Recipe: Tuna empanada pie

An empanada is a stuffed bread or pastry baked or fried, popular in many countries in Latin Europe and Latin America. This pie will feed a family using just one can of tuna!

Preparation time: 20 mins

Total time: 1 hr

Serves: 6


  • 1 tbsp olive oil
  • 1 onion, finely chopped
  • 1 garlic clove, crushed
  • 3-4 medium potatoes, cubed
  • 2 carrots, diced
  • 2 red peppers, diced
  • 1 tbsp smoked paprika
  • 1 tsp each dried oregano and thyme
  • 2 tbsp tomato purée
  • 300 ml vegetable stock
  • 1 (160 g) can Elite tuna in sunflower oil, flaked
  • 500 g pack shortcrust pastry
  • 1 egg, beaten


  1. Heat oven to 200°C.
  2. Fry onion, garlic, potatoes and carrots in oil for 5 mins until softening.
  3. Add peppers, paprika, herbs and tomato purée, and cook for 5 mins.
  4. Add stock, bring to the boil, then simmer until stock is absorbed and vegetables are tender.

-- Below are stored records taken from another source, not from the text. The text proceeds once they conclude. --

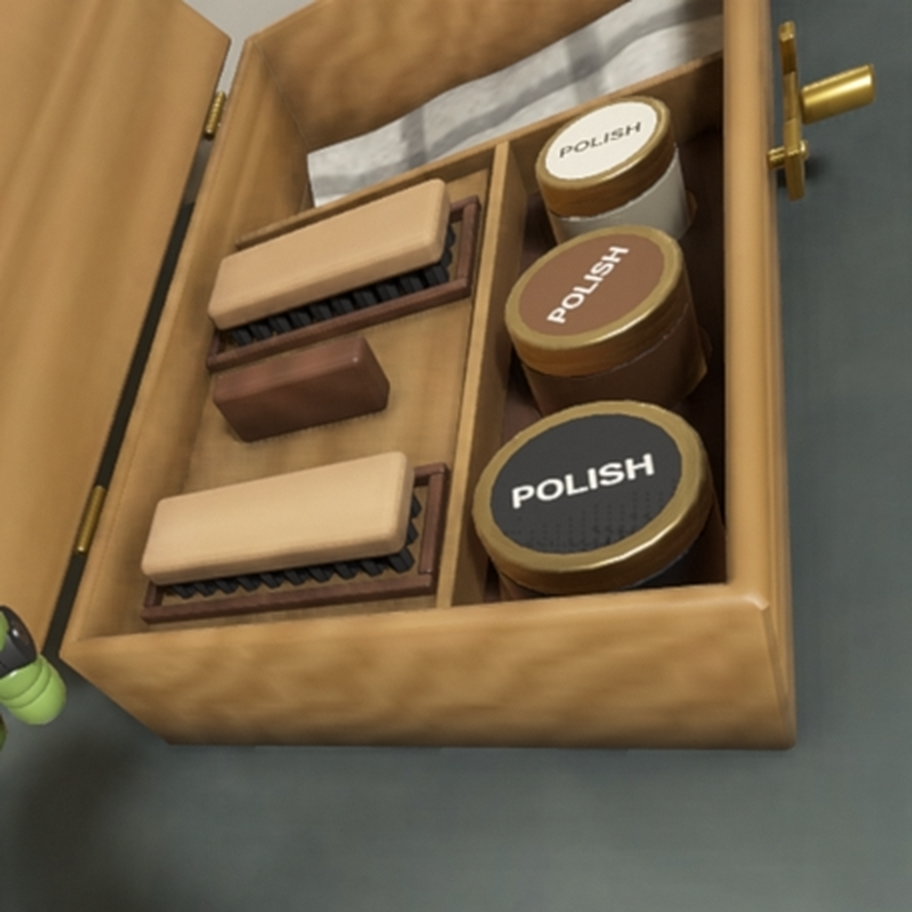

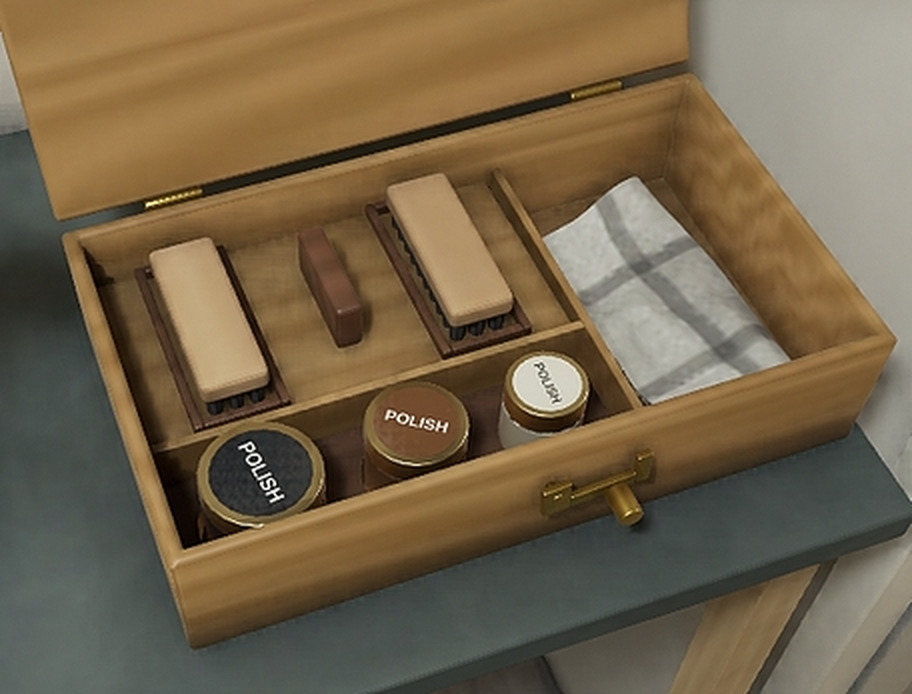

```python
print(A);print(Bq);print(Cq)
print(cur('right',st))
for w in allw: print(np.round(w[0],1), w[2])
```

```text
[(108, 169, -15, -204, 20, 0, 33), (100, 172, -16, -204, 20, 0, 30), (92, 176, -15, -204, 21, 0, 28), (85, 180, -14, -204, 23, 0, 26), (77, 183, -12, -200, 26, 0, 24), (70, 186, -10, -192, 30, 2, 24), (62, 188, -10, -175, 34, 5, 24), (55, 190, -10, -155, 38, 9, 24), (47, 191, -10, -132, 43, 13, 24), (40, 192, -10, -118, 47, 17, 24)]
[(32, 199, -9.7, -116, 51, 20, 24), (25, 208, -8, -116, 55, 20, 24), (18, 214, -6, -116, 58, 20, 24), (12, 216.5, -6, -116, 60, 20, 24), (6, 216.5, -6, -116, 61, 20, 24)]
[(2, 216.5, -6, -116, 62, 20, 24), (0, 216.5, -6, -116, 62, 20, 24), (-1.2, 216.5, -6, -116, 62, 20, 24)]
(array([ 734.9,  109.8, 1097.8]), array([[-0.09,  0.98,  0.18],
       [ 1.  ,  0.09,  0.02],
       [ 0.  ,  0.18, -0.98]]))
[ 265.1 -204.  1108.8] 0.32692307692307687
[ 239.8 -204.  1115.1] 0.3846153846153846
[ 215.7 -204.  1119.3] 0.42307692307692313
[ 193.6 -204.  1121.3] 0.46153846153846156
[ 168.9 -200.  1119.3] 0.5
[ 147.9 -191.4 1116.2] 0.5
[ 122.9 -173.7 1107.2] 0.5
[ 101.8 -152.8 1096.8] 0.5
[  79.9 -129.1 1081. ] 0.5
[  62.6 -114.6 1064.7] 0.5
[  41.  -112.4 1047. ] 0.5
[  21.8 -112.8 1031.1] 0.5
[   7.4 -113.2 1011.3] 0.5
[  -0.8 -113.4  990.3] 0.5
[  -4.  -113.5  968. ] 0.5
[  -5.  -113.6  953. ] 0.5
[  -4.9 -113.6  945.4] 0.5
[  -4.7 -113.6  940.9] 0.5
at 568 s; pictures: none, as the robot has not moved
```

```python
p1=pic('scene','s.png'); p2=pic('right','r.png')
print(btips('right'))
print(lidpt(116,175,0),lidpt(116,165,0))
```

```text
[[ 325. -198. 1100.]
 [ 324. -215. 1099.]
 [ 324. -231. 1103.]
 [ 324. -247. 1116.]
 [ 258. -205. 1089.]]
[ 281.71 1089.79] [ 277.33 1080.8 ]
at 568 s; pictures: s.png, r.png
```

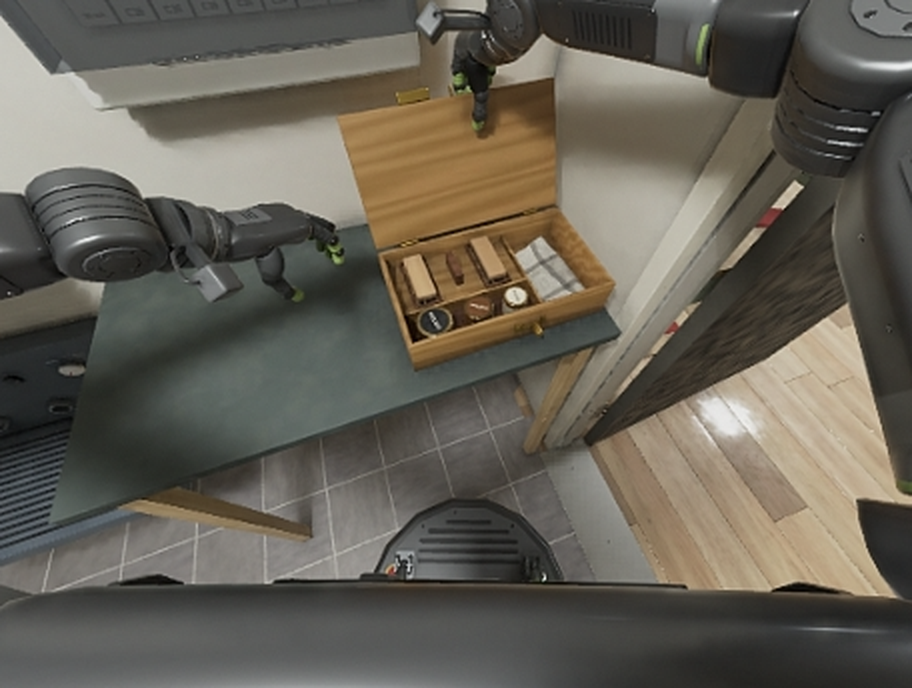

Add the tuna.
  5. Roll a quarter of the pastry into a 22 cm circle.
  6. Roll remaining pastry to line a 22 cm loose-bottomed tin, allowing the pastry to come over the edges of the tin.
  7. Fill with the tuna mix and top with the pie lid.
  8. Brush the edges with egg then fold over the sides and press down with a fork to seal.
  9. Make two holes in the top, brush with egg and bake for 35-40 mins until golden brown. Leave to cool slightly, then serve.